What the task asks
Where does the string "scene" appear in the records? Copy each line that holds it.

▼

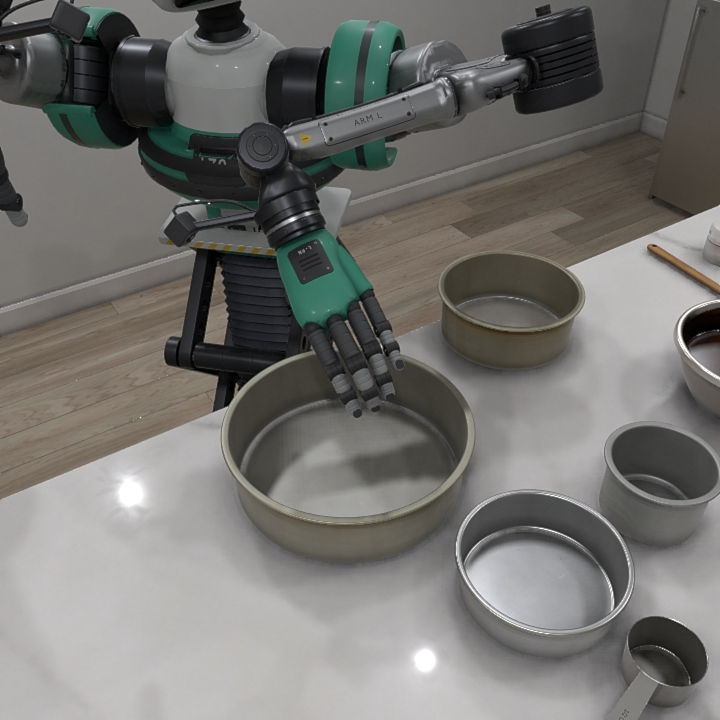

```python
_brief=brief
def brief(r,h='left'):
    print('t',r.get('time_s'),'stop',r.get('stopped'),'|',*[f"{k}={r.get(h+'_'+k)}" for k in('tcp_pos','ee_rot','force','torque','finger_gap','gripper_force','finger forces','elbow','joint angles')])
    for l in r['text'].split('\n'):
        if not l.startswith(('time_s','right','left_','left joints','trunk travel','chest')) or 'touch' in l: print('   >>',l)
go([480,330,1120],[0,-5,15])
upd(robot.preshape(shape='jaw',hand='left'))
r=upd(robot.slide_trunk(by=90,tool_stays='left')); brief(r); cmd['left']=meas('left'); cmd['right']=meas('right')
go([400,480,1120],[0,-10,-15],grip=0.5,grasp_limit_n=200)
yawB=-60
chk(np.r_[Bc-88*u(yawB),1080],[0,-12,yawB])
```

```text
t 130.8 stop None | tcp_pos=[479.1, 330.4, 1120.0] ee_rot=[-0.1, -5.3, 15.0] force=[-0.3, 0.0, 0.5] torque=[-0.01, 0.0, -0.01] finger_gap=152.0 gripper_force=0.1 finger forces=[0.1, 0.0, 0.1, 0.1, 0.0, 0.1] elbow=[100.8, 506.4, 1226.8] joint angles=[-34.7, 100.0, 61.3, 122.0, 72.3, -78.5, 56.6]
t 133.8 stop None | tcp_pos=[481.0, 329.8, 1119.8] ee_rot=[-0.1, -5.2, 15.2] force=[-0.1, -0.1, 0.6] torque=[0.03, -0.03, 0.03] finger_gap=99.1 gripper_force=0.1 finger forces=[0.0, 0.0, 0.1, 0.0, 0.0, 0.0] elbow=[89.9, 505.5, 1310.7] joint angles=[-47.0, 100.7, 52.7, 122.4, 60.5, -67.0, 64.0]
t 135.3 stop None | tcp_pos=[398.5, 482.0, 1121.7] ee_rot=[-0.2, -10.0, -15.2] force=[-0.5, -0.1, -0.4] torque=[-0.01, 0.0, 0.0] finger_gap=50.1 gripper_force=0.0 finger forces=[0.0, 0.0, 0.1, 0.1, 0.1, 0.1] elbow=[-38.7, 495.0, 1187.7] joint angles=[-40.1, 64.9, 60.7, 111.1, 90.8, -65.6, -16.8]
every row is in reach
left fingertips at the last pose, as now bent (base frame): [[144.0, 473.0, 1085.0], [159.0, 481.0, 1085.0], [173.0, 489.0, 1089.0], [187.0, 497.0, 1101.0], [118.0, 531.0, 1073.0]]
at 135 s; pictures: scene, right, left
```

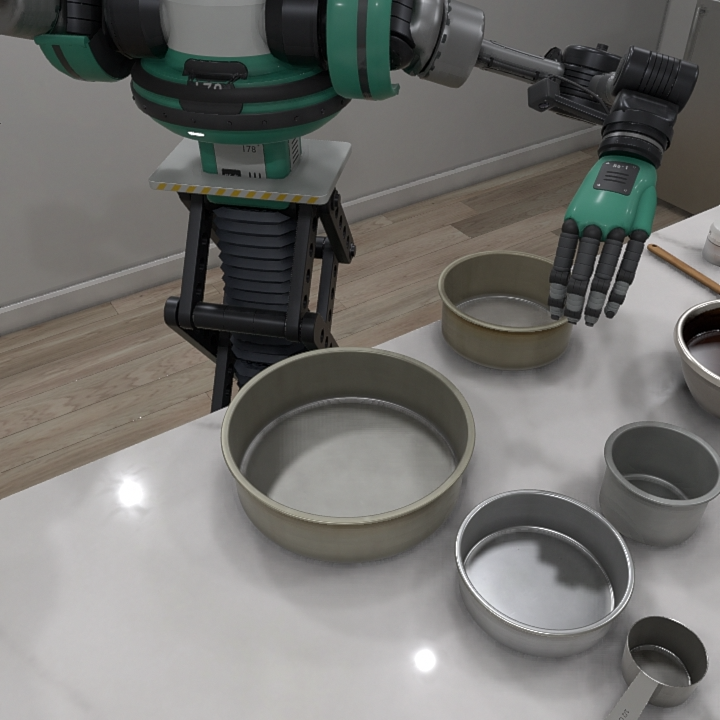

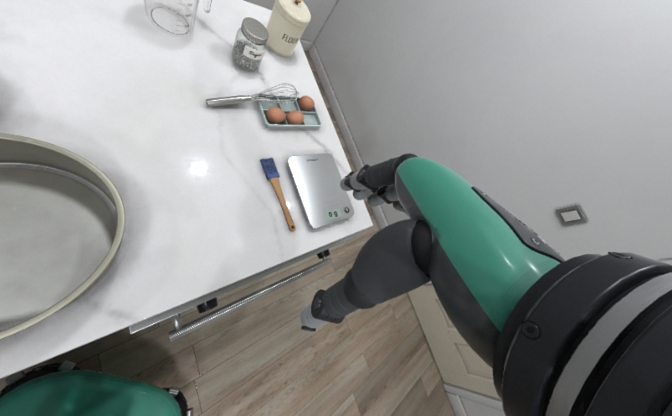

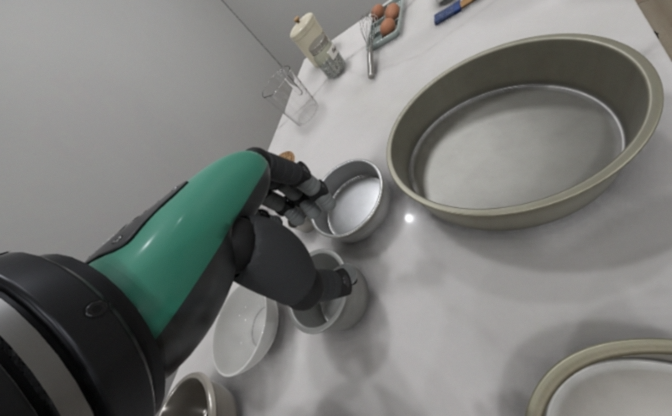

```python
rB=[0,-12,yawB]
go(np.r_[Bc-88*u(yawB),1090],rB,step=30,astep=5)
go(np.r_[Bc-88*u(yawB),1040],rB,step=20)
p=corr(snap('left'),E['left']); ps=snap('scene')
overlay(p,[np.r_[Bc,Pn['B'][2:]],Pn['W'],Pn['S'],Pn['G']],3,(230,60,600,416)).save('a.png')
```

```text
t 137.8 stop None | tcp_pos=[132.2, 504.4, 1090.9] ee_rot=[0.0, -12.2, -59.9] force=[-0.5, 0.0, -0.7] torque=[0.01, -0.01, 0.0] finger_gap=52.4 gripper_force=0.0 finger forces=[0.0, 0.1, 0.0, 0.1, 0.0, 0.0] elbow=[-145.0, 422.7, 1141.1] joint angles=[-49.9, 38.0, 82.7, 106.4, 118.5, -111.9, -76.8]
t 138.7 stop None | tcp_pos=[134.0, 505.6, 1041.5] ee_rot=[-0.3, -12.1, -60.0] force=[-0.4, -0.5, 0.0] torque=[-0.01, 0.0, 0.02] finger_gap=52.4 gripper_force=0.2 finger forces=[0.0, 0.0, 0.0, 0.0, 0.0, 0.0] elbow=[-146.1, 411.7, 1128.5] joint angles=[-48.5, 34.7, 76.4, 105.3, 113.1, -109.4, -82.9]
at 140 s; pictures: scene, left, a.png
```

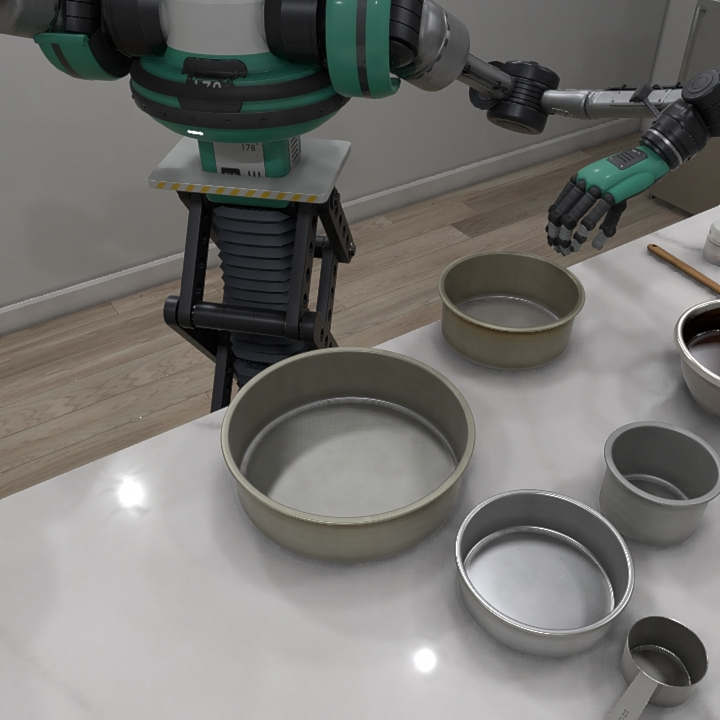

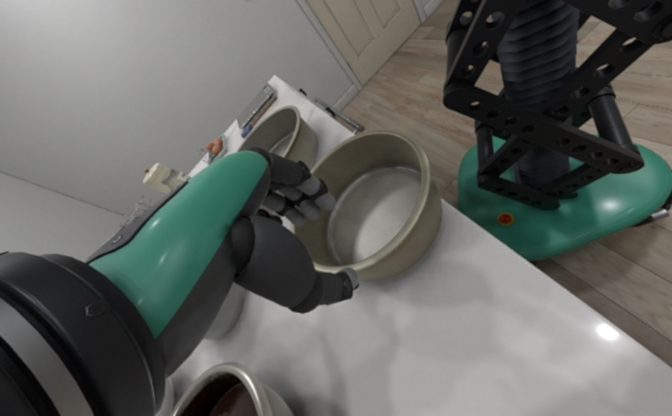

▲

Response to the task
at 135 s; pictures: scene, right, left
p=corr(snap('left'),E['left']); ps=snap('scene')
at 140 s; pictures: scene, left, a.png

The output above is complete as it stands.